Said Camish, as a slow smile built on his face, “If you want to-if you figure out how to get out of here alive, I mean-you can ask her yourself. I don’t mind. She won’t mind, I don’t think, as long as you don’t try to take her back with you. See, we got some caves up in the rimrocks. Indians used to live there, then outlaws. They’re sweet caves. Dave knows the way.”
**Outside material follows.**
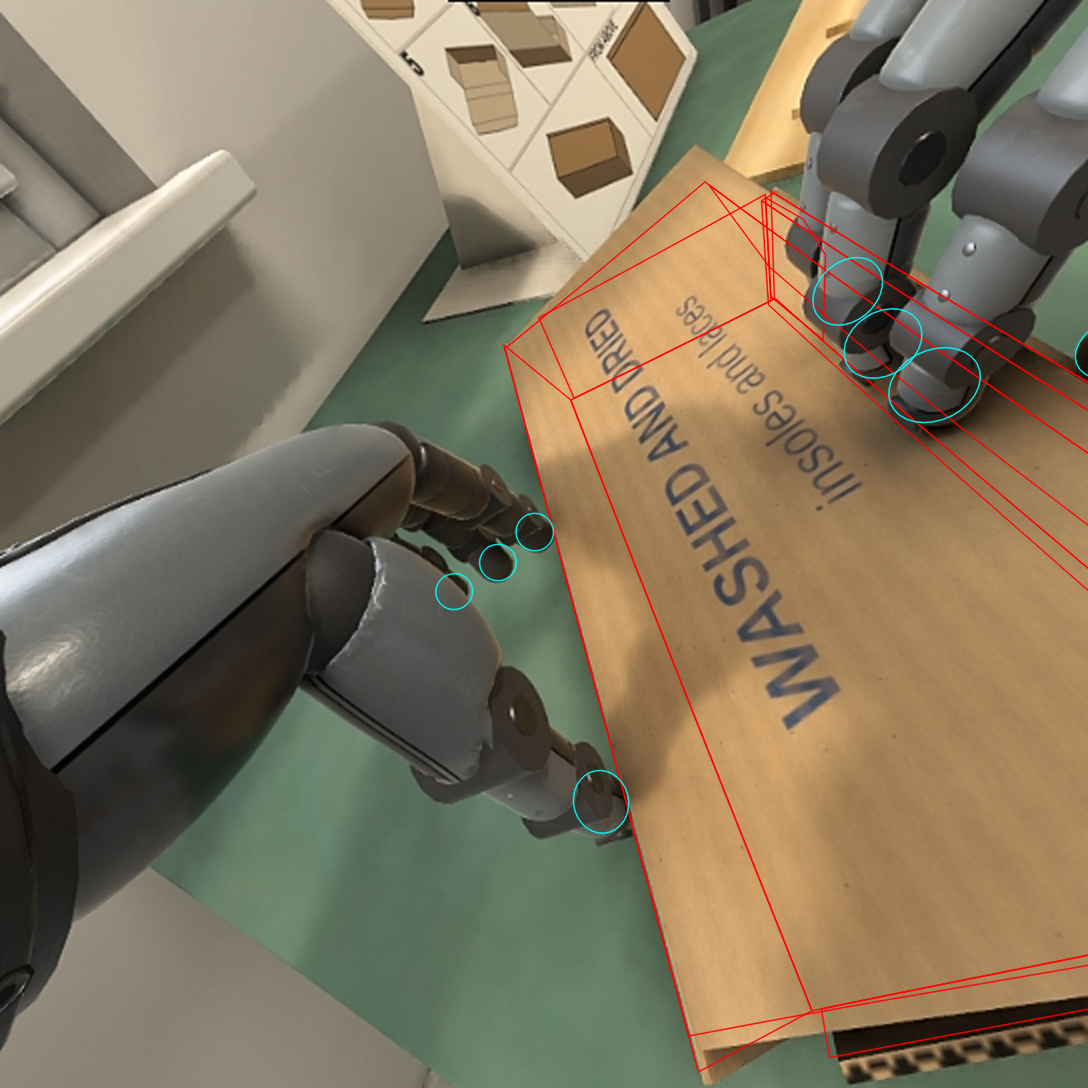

Joe didn’t know what to say. He finally looked over at Nate. His friend mouthed, We have to talk. But because Joe knew what Nate wanted to talk about, he turned away.

Camish said, “We used to have a pretty good country. At least I think we did. Then something happened. It’s our fault ’cause we let it. We used to be a people who had a government,” he said, looking up, his eyes fierce again. “Now it’s the other way around.”

Joe didn’t respond.

“And we ain’t going back until things change. We want our property back and we want an apology. We want to see that senator go to prison. We want to see Brent Shober tarred and feathered. And most of all, we want to be left alone. Simple as that. And we ain’t going to argue about it, game warden. If you can promise us those things, we’ll put down our guns and come down with you. Can you promise them?”

Joe said, “I promise I’ll try.”

Camish snorted. “That’s the way it is with you people. Good intentions are supposed to be the same as good works.”

Joe had no reply.

Camish said, “Then it is what it is.”